Contrast this with the threat of death from a car accident. Annual deaths, not decade totals, 1970’s- 7,499, 1980’s – 5,953, 1990’s – 5,217, 2000’s – 3500 reducing to 2,200 and so far reducing again in 2012 to 1,754. These numbers dwarf terrorism but we haven’t banned driving! Yet the budget for counter terrorism far exceeds that for road safety. Who are we protecting, and from what?

The headlines and statistics are designed to scare the population into believing that security measures are absolutely necessary. We must restrict freedom by introducing surveillance systems with carefully worded legal get out clauses that avoid oversight and scrutiny. We have masses of CCTV camera everywhere, and now we have black boxes being offered in cars so that the insurance company can track how many miles you drive at what speed and where. This is proposed as a way of reducing your premiums. How long before its primary use is to deny a claim because you were driving 1 mph over the speed limit 2 minutes after the insurance time curfew.

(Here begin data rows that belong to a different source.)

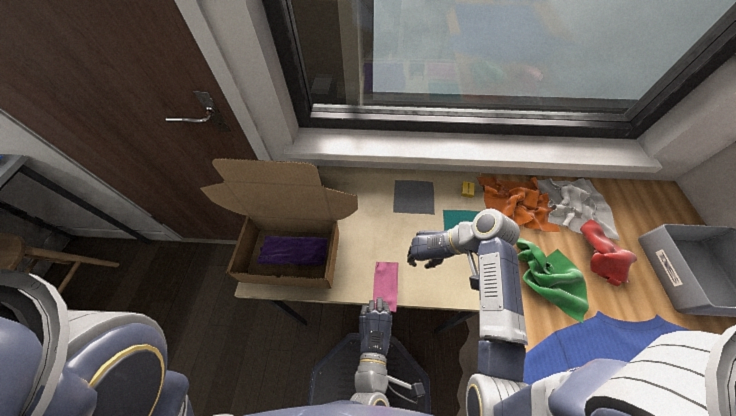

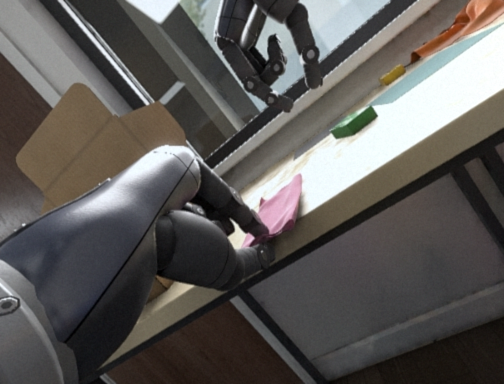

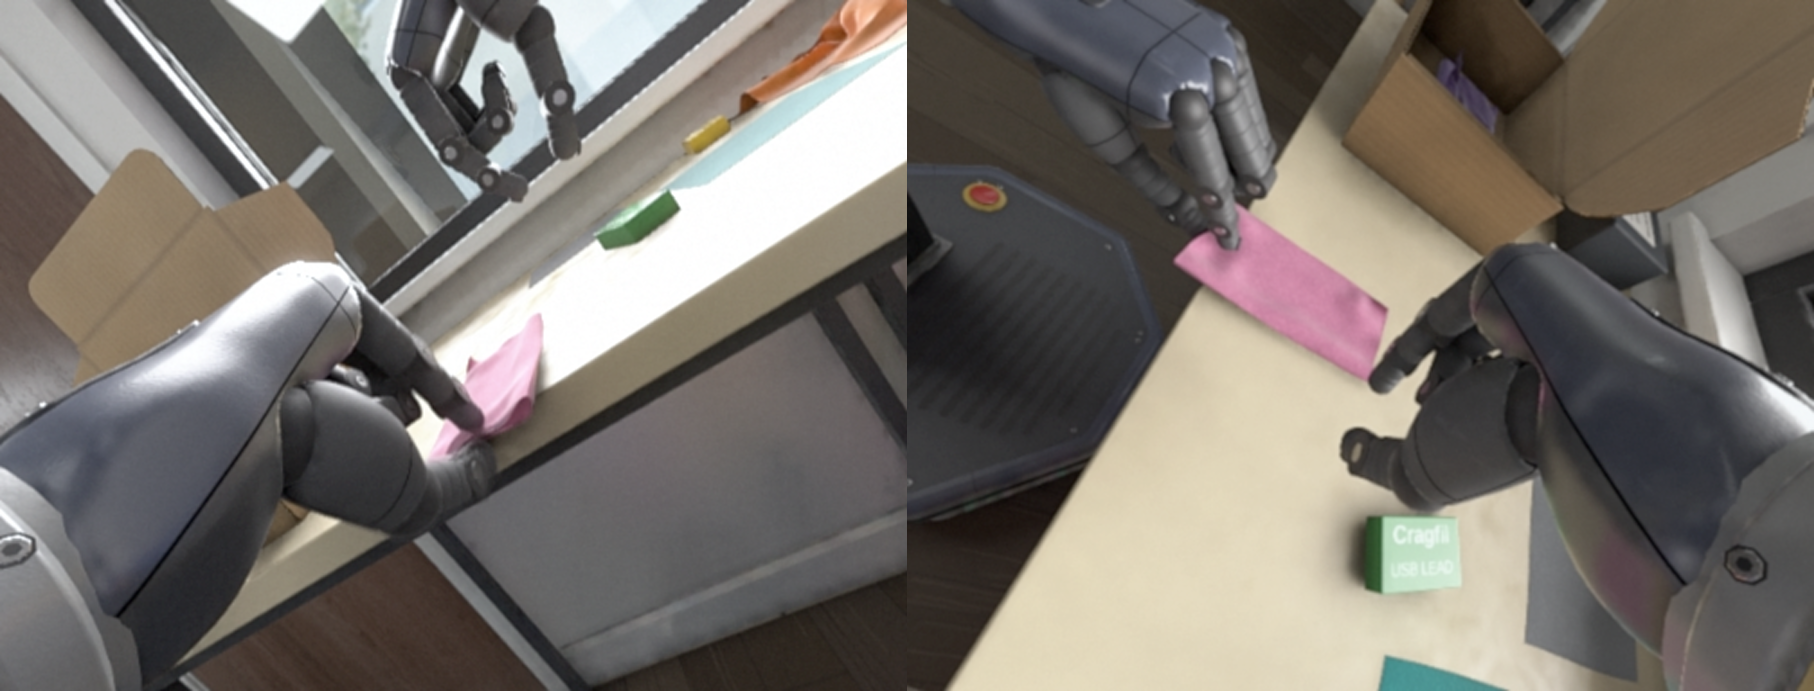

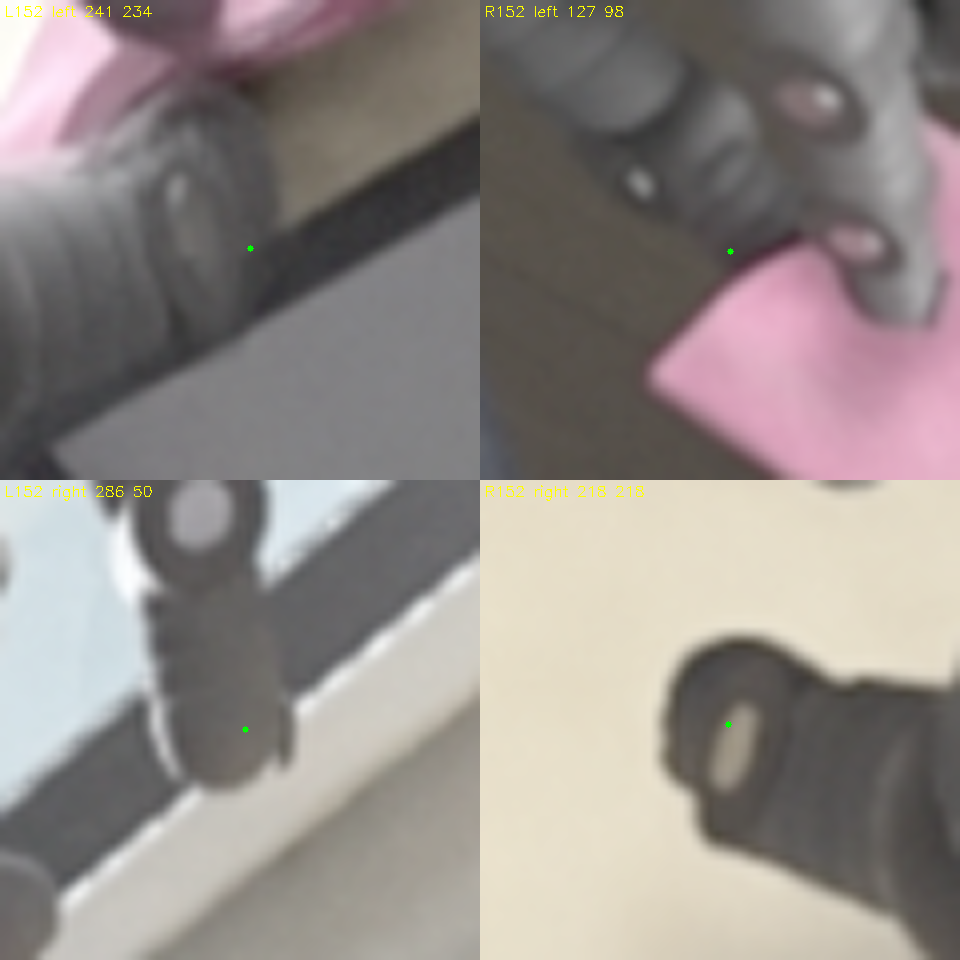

Meanwhile, the police can now request that data from the insurance company as evidence or just as part of a warranted or non-warranted investigation into something completely different. Of course you are not guilty of the crime that happened on the car route, but now your DNA is on file, alongside your fingerprints and the note on the police computer for eternity that you may have been a suspect or in the vicinity of.

I was massively against National ID cards because I felt that it was a complete change to innocent until proven guilty. It is not for me to prove who I am walking down the street minding my own business. Currently in UK law it is not a criminal offence to give a false name to the police until charged. With ID cards, failing to give a valid ID would have become an offence. Yes ID cards may have been convenient, but loss of freedom isn’t about convenience. Stop and Search as used and abused against the ethnic population demonstrates how badly some current laws are used.

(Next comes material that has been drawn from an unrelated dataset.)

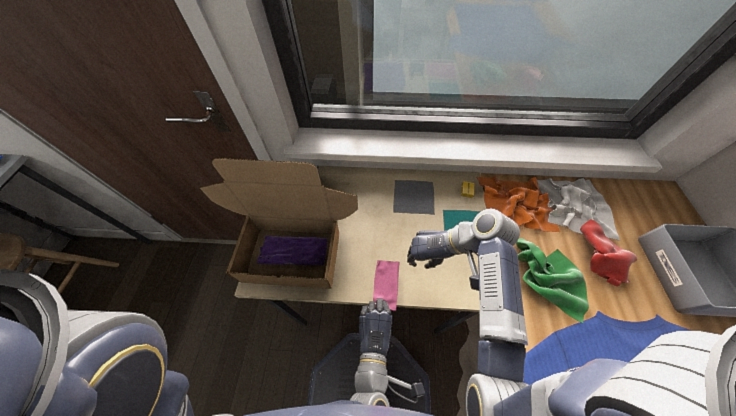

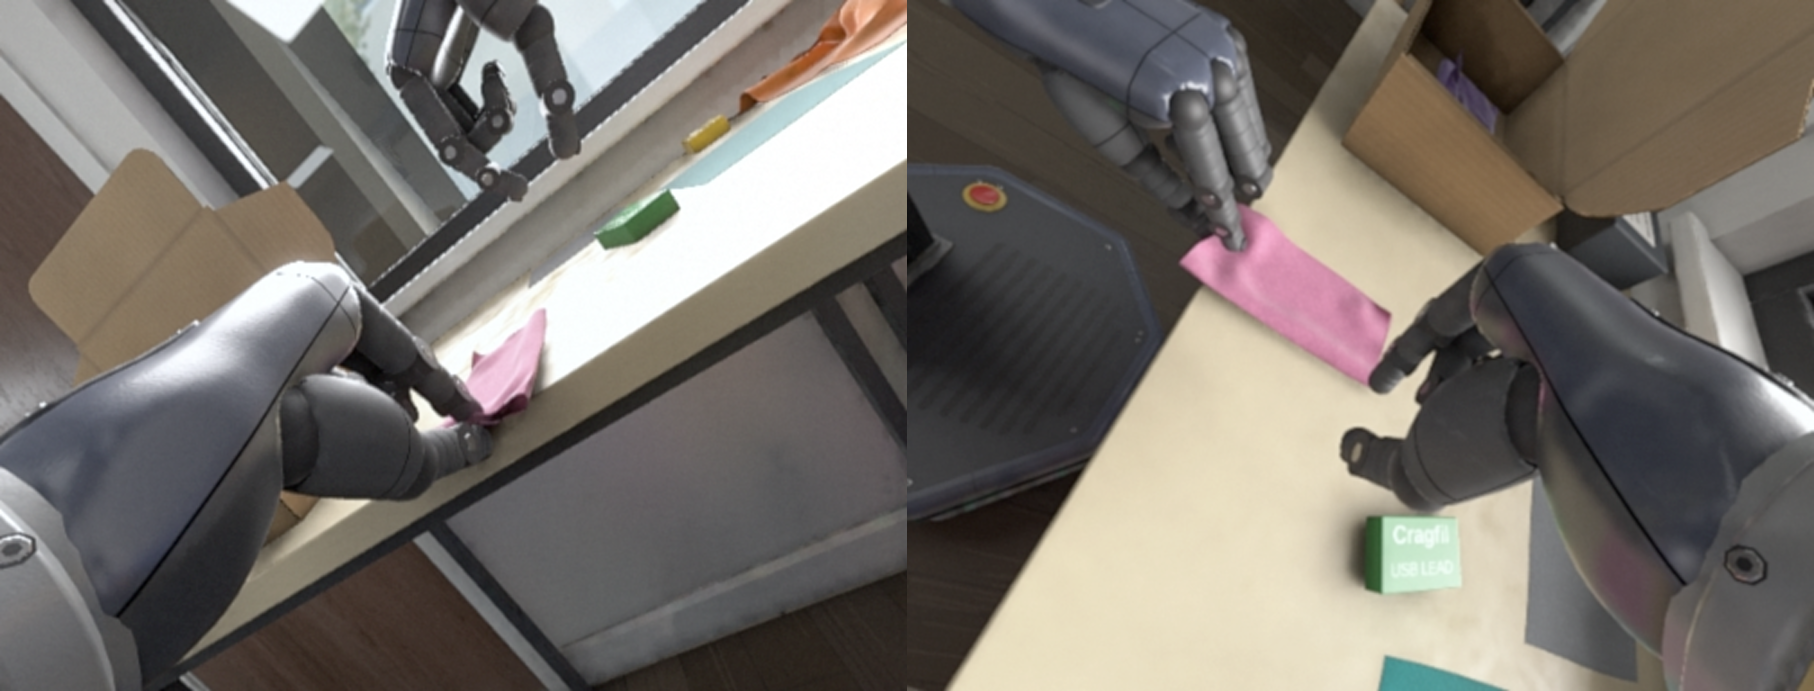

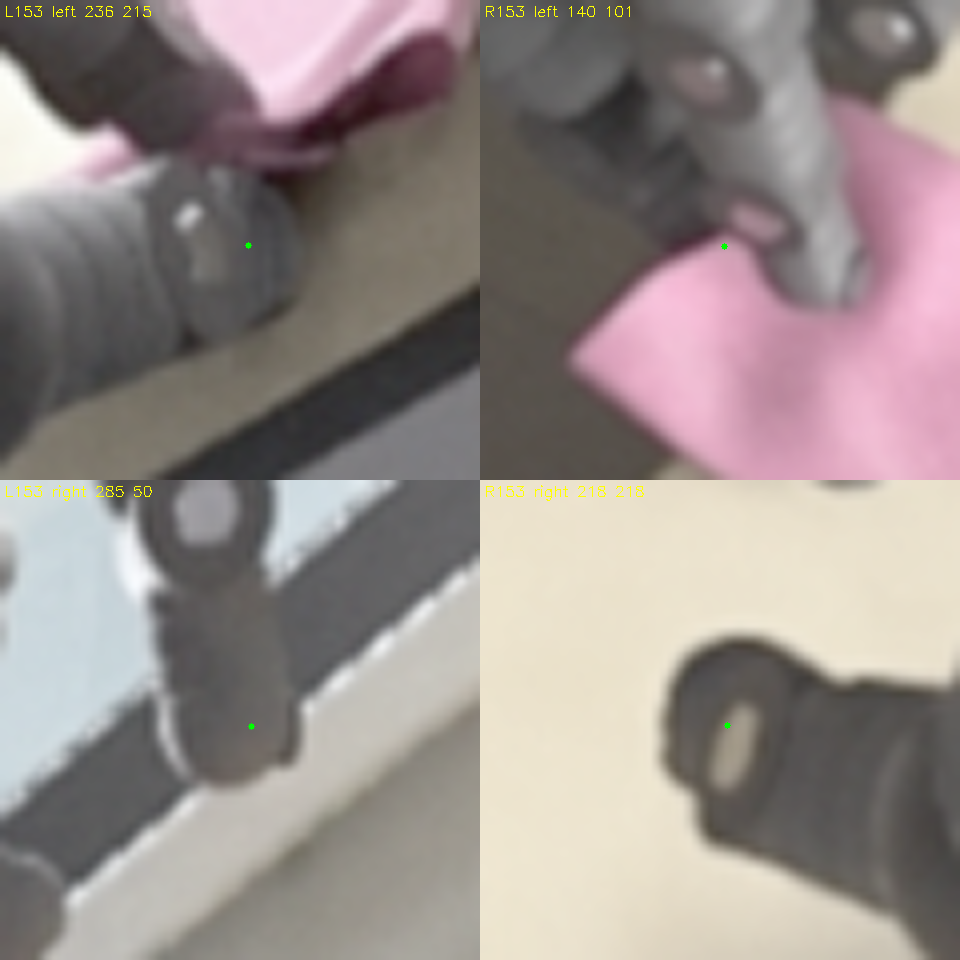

If we examined the number of arrests for terrorism as opposed to the number of convictions we have the same mind set from the police and the emerging surveillance state. The enforcement of ever more identity checks, stopping innocent individuals taking photos in London, airport security etc, is a colossal waste of resources which rarely if ever prevents an act. It does succeed in terrorising the population though in the form of scaring the public into accepting further curtailments of their freedom. These are dressed up as preventing crime or terrorism. In all the recent attacks around the globe the security services had some of the individuals under surveillance or knew what was going on. Of course if there are no terrorist attacks then how can the security service and police justify their budgets and the new laws they require to prevent further terrorist attacks.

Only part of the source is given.